Why Undrafted?: Kai Nacua


By Charlie Campbell, @draftcampbell

Three years ago, we started a series of articles on why certain prospects went undrafted. In that series, I reach out to sources with NFL teams to find out why their organizations passed on drafting a given player, and/or, what were the reasons for other teams to pass on that prospect. We got a lot of positive reader feedback about the series, so we decided to expand in the genre to investigate why some prospects slid in the draft. A year later, we started the Why Slide? series, and this year, it is back. Feel free to email me requests for “Why the Slide?” and “Why Undrafted?” at [email protected]. I can’t promise to get to all of them, but I will do my best and definitely respond.




Over the past few seasons, one of the biggest ballhawks in college football was BYU’s Kai Nacua. He had six interceptions in each of the past two seasons. At 6-foot-2, 215 pounds, Nacua has good NFL size, so it was curious as to why he wasn’t a more highly regarded prospect and fell undrafted.

Sources said the reason that Nacua went undrafted was because he lacks NFL speed. Evaluators thought that he would have problems running with pro receivers.
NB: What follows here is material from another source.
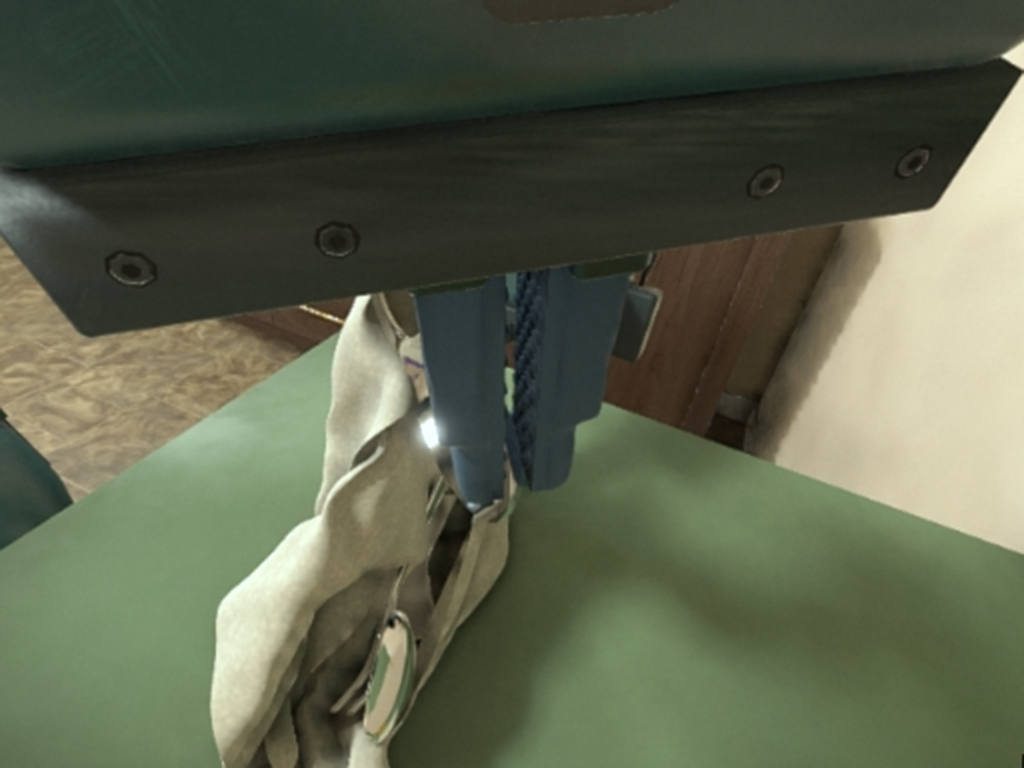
That was the concern that caused Nacua to not get selected in the 2017 NFL Draft.




After going undrafted, Nacua signed with the Cleveland Browns, and that was a great landing spot for him as the Browns are wide open at the safety position. First-rounder Jabrill Peppers will be penciled in as a starter at strong safety, but Peppers has coverage issues and produced only one interception in college, and that came off a tipped pass. Peppers will take one roster spot, so Nacua will have to compete with Derrick Kindred, Ed Reynolds, Tyvis Powell and Ibraheim Campbell. There will be three roster spots for that group of five to occupy, so two players will probably get cut. Nacua also could be signed to the practice squad.
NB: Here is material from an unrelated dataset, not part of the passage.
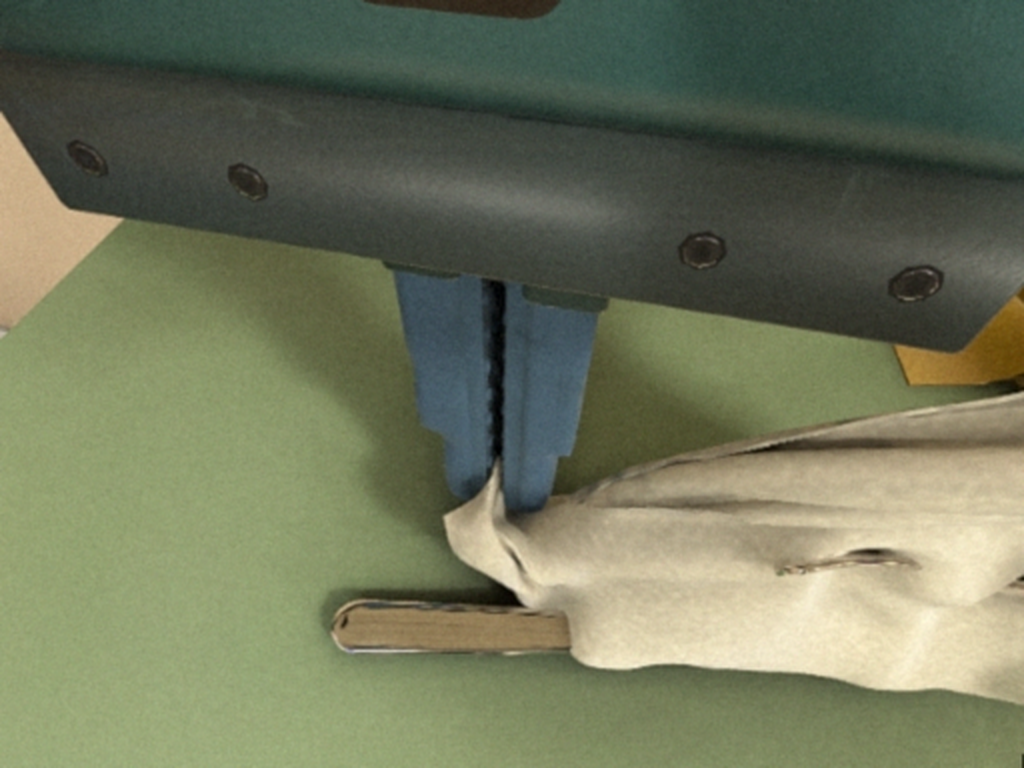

Nacua may have more ball skills than the rest of his competition, but his speed concerns could be an issue to prevent the deep ball. He will have to star on special teams to earn a backup role as well. Still, Nacua picked a good landing spot because there is a wide-open competition in Cleveland, and the Browns are open to late-rounders or undrafted players earning a role. It wouldn’t surprise me if Nacua overcomes the speed concerns and carves out an NFL career for himself.